Su análisis de la intolerancia católica se aplica tanto al fanatismo de los talibán, de la Iglesia ortodoxa serbia o de los fundamentalistas del sionismo en Palestina como al de las iglesias marxistas del desaparecido bloque soviético y a sus últimos y tristes residuos. Cuando la teología y las esencias nacionales embebidas de fervor religioso ocupan el campo de la política y la sustituyen con sus credos y dogmas no hay solución posible a los conflictos étnicos y nacionales como los que hoy ensangrientan el planeta desde Indonesia a los Balcanes. Como ironizaba nuestro autor, 'los que tenéis raíces en el cielo / nunca podéis dejar en paz el suelo'. Recordemos el dicho: la razón es un jinete ligero y fácil de descabalgar. Los patriotismos que únicamente miran atrás y fomentan lo privativo no atienden a razones: se apoyan en sentimientos y creencias viscerales. En una España que económicamente va a más y culturalmente a menos, una voz clara e independiente como la de Blanco White resulta más necesaria que nunca.

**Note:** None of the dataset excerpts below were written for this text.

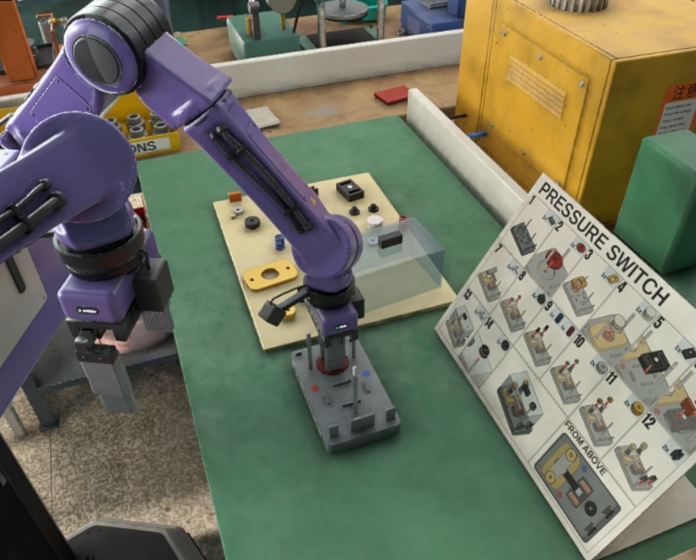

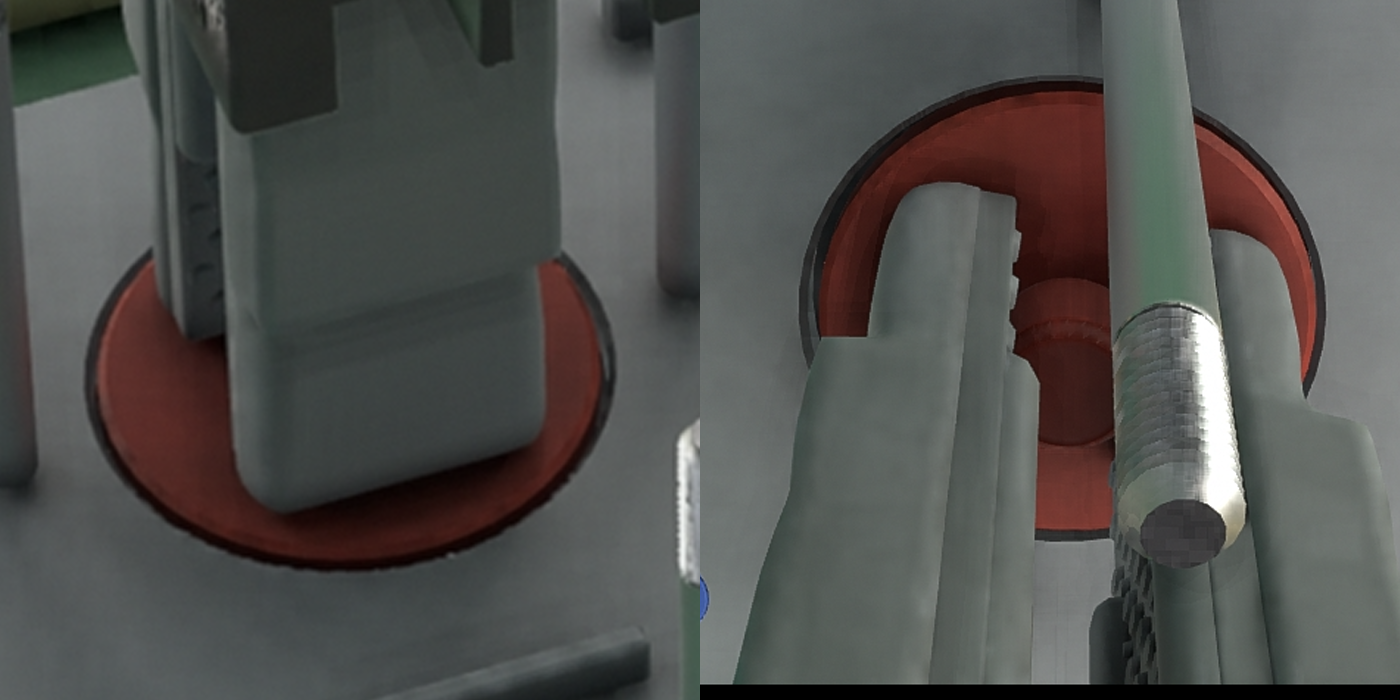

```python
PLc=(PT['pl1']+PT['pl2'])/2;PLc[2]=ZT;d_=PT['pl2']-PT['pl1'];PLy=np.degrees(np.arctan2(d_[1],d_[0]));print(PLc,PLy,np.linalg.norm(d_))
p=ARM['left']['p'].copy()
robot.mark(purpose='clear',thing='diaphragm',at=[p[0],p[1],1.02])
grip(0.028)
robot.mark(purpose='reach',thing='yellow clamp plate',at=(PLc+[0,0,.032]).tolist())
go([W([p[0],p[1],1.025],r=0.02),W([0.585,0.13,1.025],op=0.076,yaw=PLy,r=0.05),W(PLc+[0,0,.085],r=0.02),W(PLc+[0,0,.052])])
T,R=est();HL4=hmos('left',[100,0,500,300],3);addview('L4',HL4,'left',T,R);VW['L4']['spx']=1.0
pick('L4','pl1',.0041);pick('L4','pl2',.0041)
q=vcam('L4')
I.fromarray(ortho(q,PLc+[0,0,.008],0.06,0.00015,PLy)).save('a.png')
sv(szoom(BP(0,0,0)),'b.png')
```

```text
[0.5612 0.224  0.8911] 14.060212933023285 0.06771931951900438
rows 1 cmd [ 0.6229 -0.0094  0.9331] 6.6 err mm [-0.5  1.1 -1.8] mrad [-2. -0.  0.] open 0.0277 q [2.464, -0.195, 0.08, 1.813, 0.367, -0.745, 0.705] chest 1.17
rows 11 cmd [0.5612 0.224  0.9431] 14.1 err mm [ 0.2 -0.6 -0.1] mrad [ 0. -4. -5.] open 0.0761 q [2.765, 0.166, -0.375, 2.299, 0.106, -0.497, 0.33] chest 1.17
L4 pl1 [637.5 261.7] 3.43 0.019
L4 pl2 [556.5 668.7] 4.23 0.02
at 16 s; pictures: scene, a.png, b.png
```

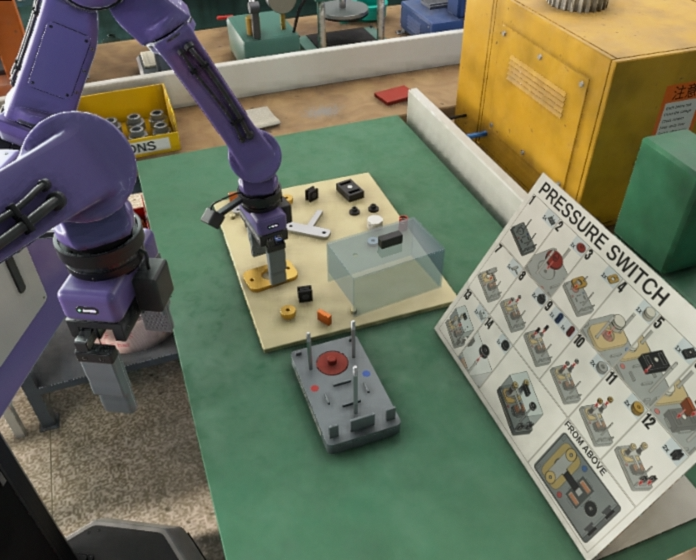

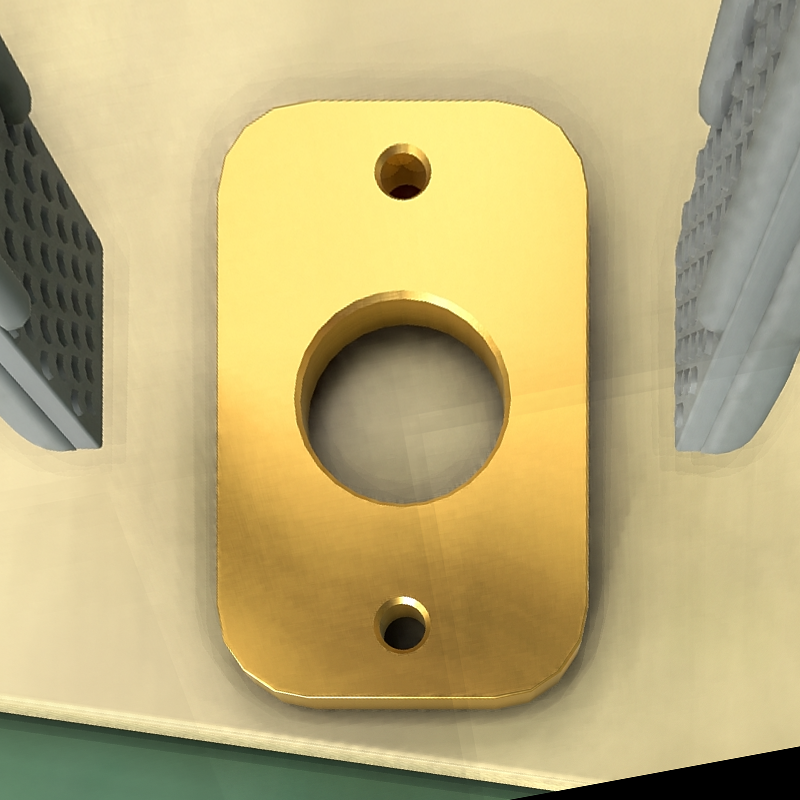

Las reflexiones de Juansintierra sobre la Constitución de Cádiz merecen ser releídas a la luz de cuanto acaece en Euskadi. En buen enemigo de todo absolutismo y de la entronización del credo romano como religión oficial, su autor nos recuerda oportunamente que el marco constitucional del que ha de dotarse España no debe ser perpetuo e incuestionable ni convertirse en materia de fe. 'Si se hace creer a la nación española', escribe, 'que su constitución presente es tan una e indivisible que no se le puede alterar ni un artículo, sus enemigos le persuadirán que todos deben venir por tierra'. En la medida en que la vida prosigue y la sociedad evoluciona, dice en síntesis, hay que adecuar las leyes de forma flexible a dicha evolución y no encastillarse en lo supuestamente intangible. Los pactos sociales son renovables y pueden ser sometidos, si las circunstancias lo aconsejan, al consenso de los ciudadanos sin ningún apriorismo ni recurso a la fuerza.

Una panorámica del pensamiento de Blanco White debería abarcar un abanico de temas que van de su crítica mordaz a la misoginia e hipocresía del celibato eclesiástico y la valiente denuncia, con su coetáneo Antillón, del infame comercio de esclavos a una revisión del pasado historiable de España en la que hallamos en germen algunos enfoques e ideas de Américo Castro y a una crítica innovadora de nuestra literatura medieval, renacentista y neoclásica.

El estruendoso silencio con el que se acoge en España a cuanto resulta perturbador y amenaza las ideas comunes, opiniones mostrencas y el estatus social y económico de los intelectuales orgánicos, ¿proseguirá todavía en este nuevo siglo? Esperemos que no. La línea del pensamiento constitucionalista y republicano de Pí y Margall, la Institución Libre de Enseñanza y Manuel Azaña -soporte indispensable de cualquier proyecto educativo y cívico, opuesto a la ignorancia protectiva y heredado apoltronamiento de los mandarines y burócratas culturales-, no puede permitirse el error de prescindir de un intelectual del fuste excepcional del autor de las bellísimas Cartas de España.